Obra de infancia de Marta Ferreras
Seguía siendo niña, pero con menos inocencia, y de pronto me encontraba aislada, perdida en medio de lo otro, un otro terriblemente hostil, desolado y caótico. Ni mi propio cuerpo estaba unido a mí. Es extraño caminar por la calle y pensar: "Pero ¿qué hago? Estoy andando". Y observar desde fuera, como espectadora, el propio andar y no poder ya hacerlo de una forma natural, instintiva, sino excesivamente consciente. Y andar entonces de una forma rígida y rara sin poder evitarlo.
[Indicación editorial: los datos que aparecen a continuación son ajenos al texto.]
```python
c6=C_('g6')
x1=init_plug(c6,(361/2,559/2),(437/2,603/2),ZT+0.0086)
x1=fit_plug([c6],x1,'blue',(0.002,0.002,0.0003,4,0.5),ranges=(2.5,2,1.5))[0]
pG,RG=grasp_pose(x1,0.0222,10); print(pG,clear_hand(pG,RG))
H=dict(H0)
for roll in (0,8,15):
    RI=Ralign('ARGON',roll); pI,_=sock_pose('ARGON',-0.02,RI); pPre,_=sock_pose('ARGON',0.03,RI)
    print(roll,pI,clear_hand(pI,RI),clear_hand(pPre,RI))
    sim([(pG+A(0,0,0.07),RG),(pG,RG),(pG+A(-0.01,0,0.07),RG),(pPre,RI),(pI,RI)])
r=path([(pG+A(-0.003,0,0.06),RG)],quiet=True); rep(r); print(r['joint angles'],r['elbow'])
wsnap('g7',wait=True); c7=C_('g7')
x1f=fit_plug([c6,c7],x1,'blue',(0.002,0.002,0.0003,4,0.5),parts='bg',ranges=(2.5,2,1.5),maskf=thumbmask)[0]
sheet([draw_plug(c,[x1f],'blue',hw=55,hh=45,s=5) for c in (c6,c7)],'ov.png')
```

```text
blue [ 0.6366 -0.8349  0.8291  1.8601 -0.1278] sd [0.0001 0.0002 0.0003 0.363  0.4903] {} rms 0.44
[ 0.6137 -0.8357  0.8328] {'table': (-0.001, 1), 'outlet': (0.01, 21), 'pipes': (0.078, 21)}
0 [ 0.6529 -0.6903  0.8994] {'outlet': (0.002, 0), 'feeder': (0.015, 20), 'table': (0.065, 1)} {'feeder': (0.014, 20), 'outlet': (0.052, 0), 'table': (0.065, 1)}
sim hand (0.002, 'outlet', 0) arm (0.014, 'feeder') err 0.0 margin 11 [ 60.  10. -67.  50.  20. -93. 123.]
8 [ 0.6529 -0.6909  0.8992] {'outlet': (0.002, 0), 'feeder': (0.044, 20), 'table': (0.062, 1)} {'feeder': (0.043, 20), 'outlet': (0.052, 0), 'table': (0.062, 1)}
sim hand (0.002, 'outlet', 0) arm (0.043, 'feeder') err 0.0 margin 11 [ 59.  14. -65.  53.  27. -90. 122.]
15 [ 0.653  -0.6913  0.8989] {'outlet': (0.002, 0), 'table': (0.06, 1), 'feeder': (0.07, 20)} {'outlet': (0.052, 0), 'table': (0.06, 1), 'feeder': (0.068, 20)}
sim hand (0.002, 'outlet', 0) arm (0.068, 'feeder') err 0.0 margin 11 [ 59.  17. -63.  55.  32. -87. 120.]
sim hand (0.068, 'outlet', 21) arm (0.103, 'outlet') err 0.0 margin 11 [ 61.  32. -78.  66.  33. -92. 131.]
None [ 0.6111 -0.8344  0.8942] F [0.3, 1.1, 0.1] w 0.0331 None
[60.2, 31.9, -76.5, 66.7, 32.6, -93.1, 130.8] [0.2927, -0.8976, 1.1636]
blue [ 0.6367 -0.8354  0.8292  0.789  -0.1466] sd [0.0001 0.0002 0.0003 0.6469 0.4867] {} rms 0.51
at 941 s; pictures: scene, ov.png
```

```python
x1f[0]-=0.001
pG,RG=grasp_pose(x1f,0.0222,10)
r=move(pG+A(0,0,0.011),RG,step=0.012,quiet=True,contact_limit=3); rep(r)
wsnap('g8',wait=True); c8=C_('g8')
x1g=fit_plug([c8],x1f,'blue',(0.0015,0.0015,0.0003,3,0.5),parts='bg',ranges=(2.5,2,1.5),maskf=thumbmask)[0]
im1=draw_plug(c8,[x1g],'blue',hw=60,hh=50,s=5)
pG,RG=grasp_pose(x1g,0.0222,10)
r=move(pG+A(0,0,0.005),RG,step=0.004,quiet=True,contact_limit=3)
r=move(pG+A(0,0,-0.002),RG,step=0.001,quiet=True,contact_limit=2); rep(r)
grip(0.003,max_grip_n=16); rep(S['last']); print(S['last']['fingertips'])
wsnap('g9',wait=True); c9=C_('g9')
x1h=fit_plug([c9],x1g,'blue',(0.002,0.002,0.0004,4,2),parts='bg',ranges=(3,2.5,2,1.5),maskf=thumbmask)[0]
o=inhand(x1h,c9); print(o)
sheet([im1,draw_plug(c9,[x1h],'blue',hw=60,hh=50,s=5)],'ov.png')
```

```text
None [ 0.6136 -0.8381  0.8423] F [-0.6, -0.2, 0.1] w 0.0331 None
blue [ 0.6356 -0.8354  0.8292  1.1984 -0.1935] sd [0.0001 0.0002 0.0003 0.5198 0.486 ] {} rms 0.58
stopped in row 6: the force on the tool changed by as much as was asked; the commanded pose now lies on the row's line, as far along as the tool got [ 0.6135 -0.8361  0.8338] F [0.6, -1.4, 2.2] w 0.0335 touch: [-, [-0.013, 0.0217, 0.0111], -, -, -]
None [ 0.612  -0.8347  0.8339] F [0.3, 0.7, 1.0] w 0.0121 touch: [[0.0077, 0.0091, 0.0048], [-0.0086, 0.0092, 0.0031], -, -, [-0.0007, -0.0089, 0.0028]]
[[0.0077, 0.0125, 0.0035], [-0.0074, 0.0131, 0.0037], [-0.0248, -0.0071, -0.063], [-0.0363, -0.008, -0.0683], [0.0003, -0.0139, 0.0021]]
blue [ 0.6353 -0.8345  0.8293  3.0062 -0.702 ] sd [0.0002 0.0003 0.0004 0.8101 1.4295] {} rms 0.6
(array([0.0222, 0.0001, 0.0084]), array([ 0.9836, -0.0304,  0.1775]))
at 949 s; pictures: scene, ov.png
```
Por aquellas épocas leí una novela que me llamó mucho la atención, porque me parecía que hablaba de mis preocupaciones. La tengo borrosa en la memoria, pero creo recordar que había un personaje solitario, con demasiada conciencia de su propia individualidad, que no podía comunicarse con nada externo. Y otro que se transformaba en todo lo que tocaba. Ambos eran personajes simbólicos.
Hay quienes dicen: "Se me cae la casa encima". No soportan dialogar con su propio yo y sienten alivio diluyéndose en el grupo, en la masa.
Y hay quienes piensan: "Se me cae la masa encima". Querrían encajar pero no encajan y lo pasan fatal en bodas, comuniones y campamentos de verano.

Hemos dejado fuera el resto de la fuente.